The National Association of Home Builders and Wells Fargo Housing Market Index, measuring builder confidence, rose five points to 90 in November – the highest score the series has ever recorded since its inception 35 years ago and the third month in its history the score broke 80. Based on a scale from zero to 100, the index gauges builder perceptions of current single-family home sales and sales expectations for the coming six months.

In November, all HMI indices, including current sales conditions, sales expectations and traffic of prospective buyers posted their highest readings ever, the release said. In fact, current sales conditions jumped all the way to 96 – a nearly perfect score.

Regionally, the West showed the greatest promise, with builder confidence in the three-month moving averages jumping up four points to 96. The South also climbed four points to 86, while the Northeast gained two points to 83. The Midwest increased six points to 75, however, regional confidence gains slowed for the third month in a row since August’s double-digit spikes as builder confidence levels near their upper limit.

It’s important to note, 69% of November’s responses were received before the presidential election was called on Nov. 7. According to the NAHB, the election results, and their future impacts on housing market conditions, will be more fully reflected in December’s HMI report.
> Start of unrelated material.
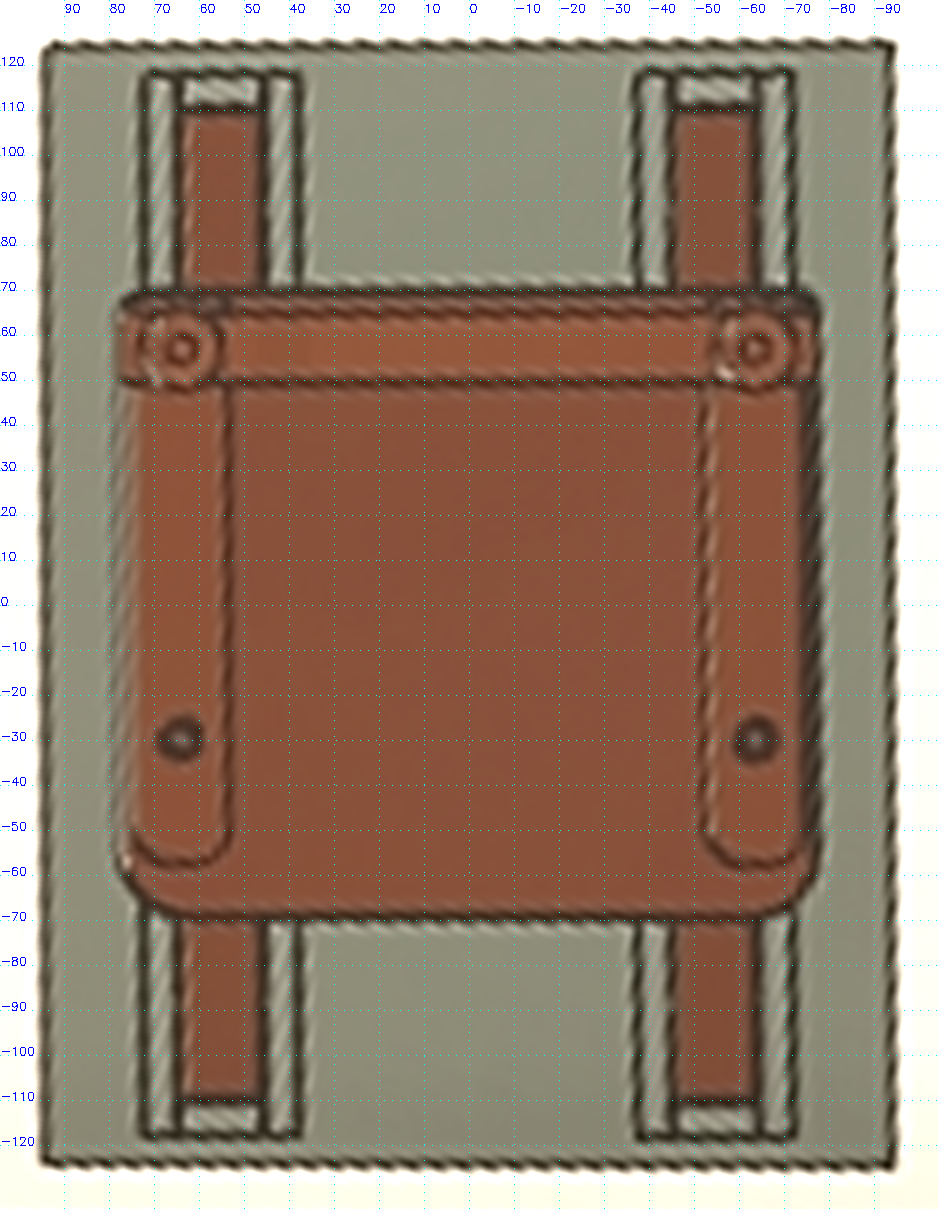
“Another record high for the HMI reflects that housing is a bright spot for the economy,” said NAHB chief economist Robert Dietz. “However, affordability remains an ongoing concern, as construction costs continue to rise and interest rates are expected to move higher as more positive news emerges on the coronavirus vaccine front.

“In the short run, the shift of housing demand to lower density markets such as suburbs and exurbs with ongoing low resale inventory levels is supporting demand for home building,” Dietz said.
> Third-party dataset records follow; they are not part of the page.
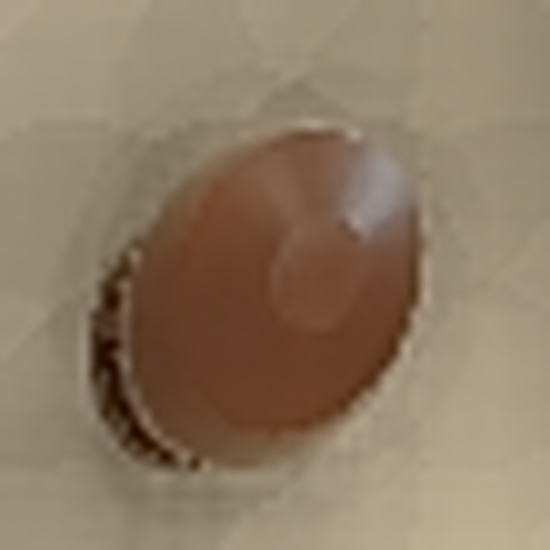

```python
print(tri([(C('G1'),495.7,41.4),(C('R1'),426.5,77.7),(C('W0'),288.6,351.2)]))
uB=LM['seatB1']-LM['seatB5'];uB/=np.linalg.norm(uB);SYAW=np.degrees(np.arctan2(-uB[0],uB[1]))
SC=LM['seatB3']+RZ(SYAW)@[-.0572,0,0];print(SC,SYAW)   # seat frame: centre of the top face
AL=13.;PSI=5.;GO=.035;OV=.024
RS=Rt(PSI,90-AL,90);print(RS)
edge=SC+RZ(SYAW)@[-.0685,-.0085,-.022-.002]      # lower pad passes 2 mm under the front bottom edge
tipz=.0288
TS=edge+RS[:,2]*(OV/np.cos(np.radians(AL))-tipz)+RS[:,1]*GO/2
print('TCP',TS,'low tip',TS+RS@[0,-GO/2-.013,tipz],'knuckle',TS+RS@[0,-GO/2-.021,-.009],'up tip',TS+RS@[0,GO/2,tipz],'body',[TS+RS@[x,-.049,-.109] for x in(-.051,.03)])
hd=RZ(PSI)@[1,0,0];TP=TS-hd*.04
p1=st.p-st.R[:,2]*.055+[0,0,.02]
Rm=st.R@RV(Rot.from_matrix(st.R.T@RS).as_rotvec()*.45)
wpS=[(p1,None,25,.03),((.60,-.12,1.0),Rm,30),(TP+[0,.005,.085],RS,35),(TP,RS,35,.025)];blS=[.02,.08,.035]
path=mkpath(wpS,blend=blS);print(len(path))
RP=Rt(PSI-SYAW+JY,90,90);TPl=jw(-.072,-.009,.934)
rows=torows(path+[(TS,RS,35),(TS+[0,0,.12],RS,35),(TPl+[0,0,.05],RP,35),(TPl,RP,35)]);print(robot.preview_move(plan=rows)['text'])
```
That ongoing suburban shift, coupled with record low interest rates and favorable demographics, is exactly what spurred such an influx of demand and pushed new home sales up 17% year-over-year, NAHB chairman Chuck Fowke said.

“Though builders continue to sign sales contracts at a solid pace, lot and material availability is holding back some building activity. Looking ahead to next year, regulatory policy risk will be a key concern given these supply-side constraints.”

According to National Association of Realtors Chief Economist Lawrence Yun, median home prices are rising “much too fast” and suggests transforming raw land into developable lots and new supply are clearly needed to help tame the home price growth.

But it’s not just availability of land that’s causing the pressure. An October report from the NAHB revealed because of the spike over the last several months, lumber prices have soared 120% since mid-April, but are down 20% since mid-September. The Bureau of Labor Statistics estimates roughly $16,000 has been added to the price of a typical new single-family home because of the lumber price increase.

On Oct. 20, the NAHB, along with 100 members of Congress, sent a letter to President Donald Trump that asked the administration “to bring all stakeholders to the table and work to find a solution to address lumber scarcity and subsequent price spikes that ensures everyone’s needs are met.”